Well, because those women symbolize us - they symbolize me. As a woman, a human woman, I fail. There are so many things that make me broken, weak, poor. But those things do not define me. No, I am defined by my gracious Savior. When I "come clean" and admit my mistakes, He does NOT tell me that I am bad, or wrong, or terrible - but He does love me. And in that love He commands me to turn from the things that I let take control of me at times. The sins in my life that distance me from His love and grace.

This past week I have been thinking a lot about how broken and weak I am. I have asked myself, how in the world am I in ministry? And then I remember - I am not in ministry because I am better than anyone, or because I have somehow figured something out or become some super-spiritual mentor of sorts. I am in ministry because HE has called me. He has asked me to join Him in this life of leading others in His way. There are tons of things that I do not have "figured out" and maybe never will, but He is so willing to forgive those things and work through my faults to bring glory to Himself!
How cool. How undeserving. How beautiful!
PS - the word "beautiful" is synonymous with the word "appropriate" in Ecclesiastes 3:11 - ponder that :)

Summary:
I have been humbled, yet again, by our Great God.
I am beautiful in Him, even when I mess up.
In humbleness I am given grace. (James 4:6)
In His presence I am strong!
I am loved.

Sunday, November 1, 2009

World Prayer Night /Hope in Christ: Seminar on Sexual Abuse

This past week has been CRAZY busy.

Tuesday was my birthday. I am now officially in my "mid-twenties". Weird.
My friends worked hard to throw a surprise party for me, and despite the lack of surprise (due to my skeptical nature), I felt very blessed and loved! So, thanks.
My friends made a cake that "looks" like my car - I was not ready for the picture...

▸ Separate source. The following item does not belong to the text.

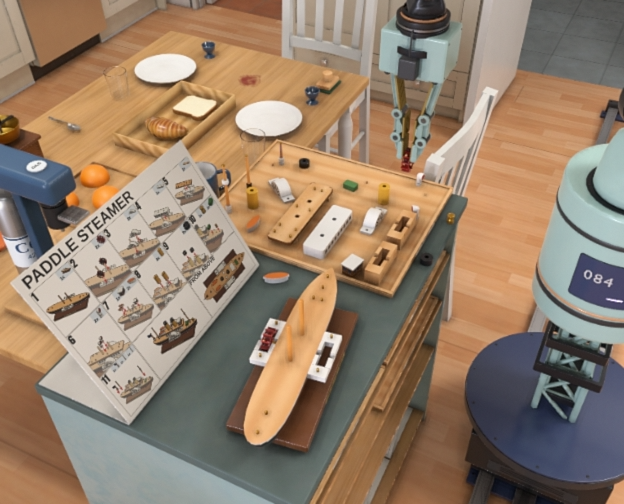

On Thursday night we held our annual World Prayer Night. World Prayer Night is a night where we have all of Challenge come to pray for different things that are happening throughout the world, in association with Missions. We have it set up in "stations". In the past we have had stations such as: a time to prepare yourself, an individual person (overseas), a people group, a nation, a religion, missionaries and an end "thinking" station. This year we experimented with some new ideas :) Our stations this year were: worship (with sand art - http://www.youtube.com/watch?v=4_T2z4ktzfQ), Blessing (think about what you have been given), Missionaries going to Japan, Poverty, Bible Translation, Campus that we partnership with in Asia and Alter (think about what you can give). It was lots of fun and an overall success, despite the stressful week before it! It is always fun to devote so much time in prayer for others!

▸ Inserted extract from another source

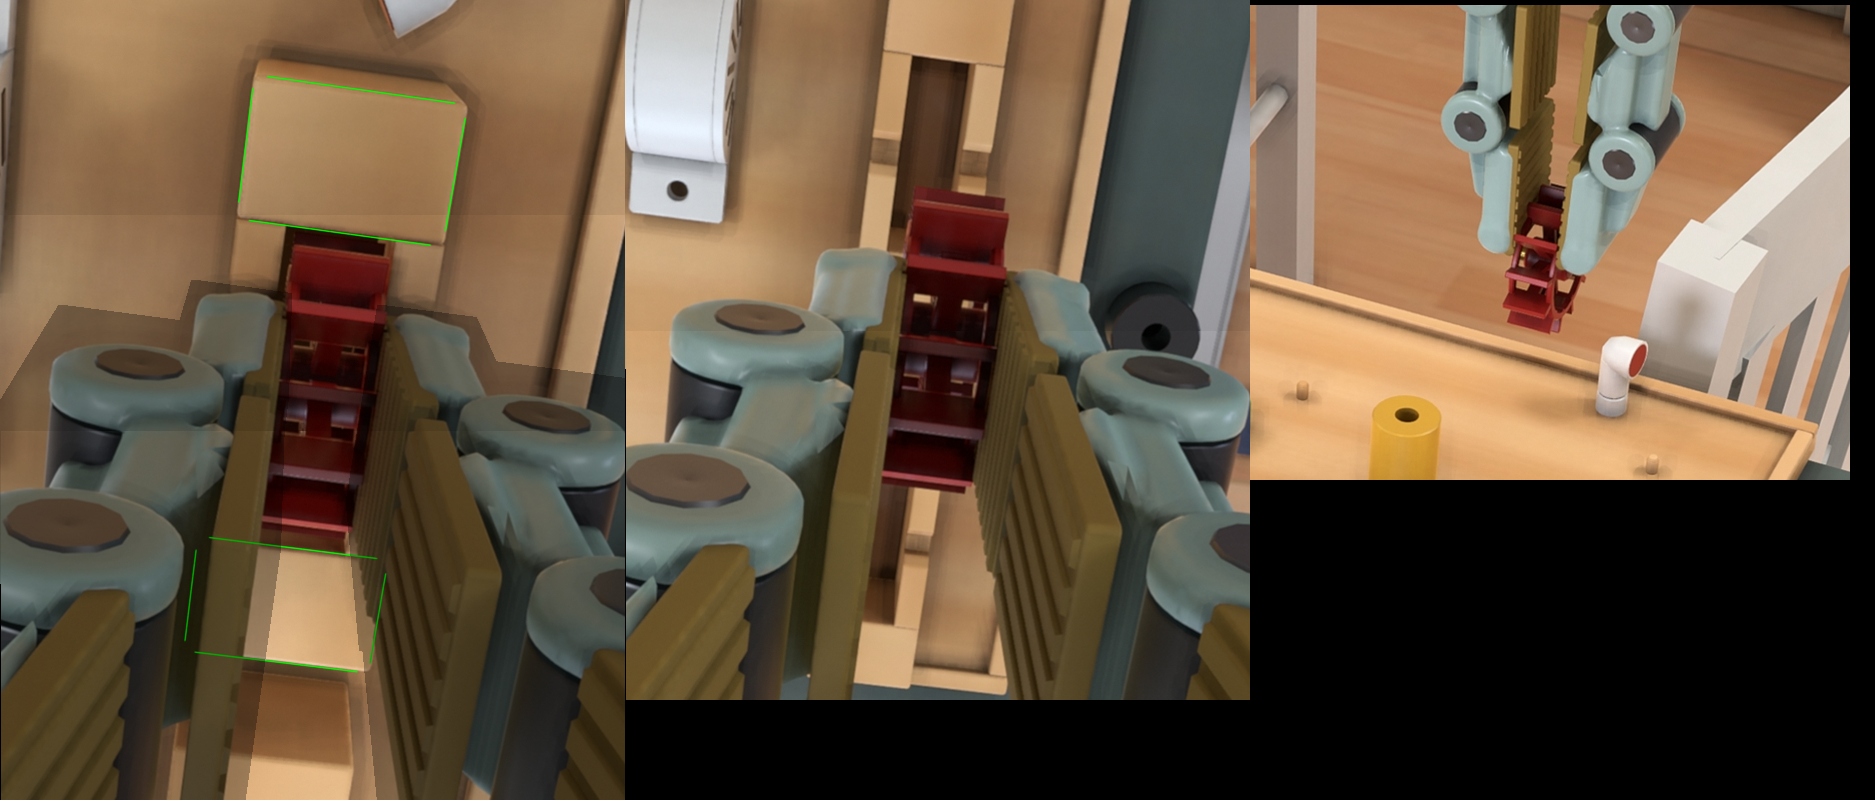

This weekend the staff women (Lisa, Brandi, Michelle and Me) went to Wichita for a conference on how to help our students who have been impacted by sexual abuse. We were able to get together with lots of other women from campus ministries in the region who we love dearly - and it was hosted by the FOCUS staff women who also mean SO much to us!
It was really great to get with those women and share in life with people who know exactly what you do for a living and how it feels to be in ministry. Although, it was a very heavy topic.
Our speaker Precious Atchison did an amazing job of sharing Biblical truths and helping us to form a theology around a life of hurt. Although I learned a lot, I feel there is so much more to learn in this area!


After our first night at the conference I felt as if I needed about a year to process through all of this stuff. In relation to my own life, there were many things that came up in my mind and heart that need to be processed through and many conversations with God that need to happen.
Coming into the weekend, I knew it would be hard and draining, but alongside a very busy week - I am ready for rest.



Last night I went on a lengthy bike ride and felt really great afterward. I think I will enjoy another one today and some time chatting with my Dad about all this intense stuff.

Please pray that I would be faithful in addressing issues and seeking guidance in this process.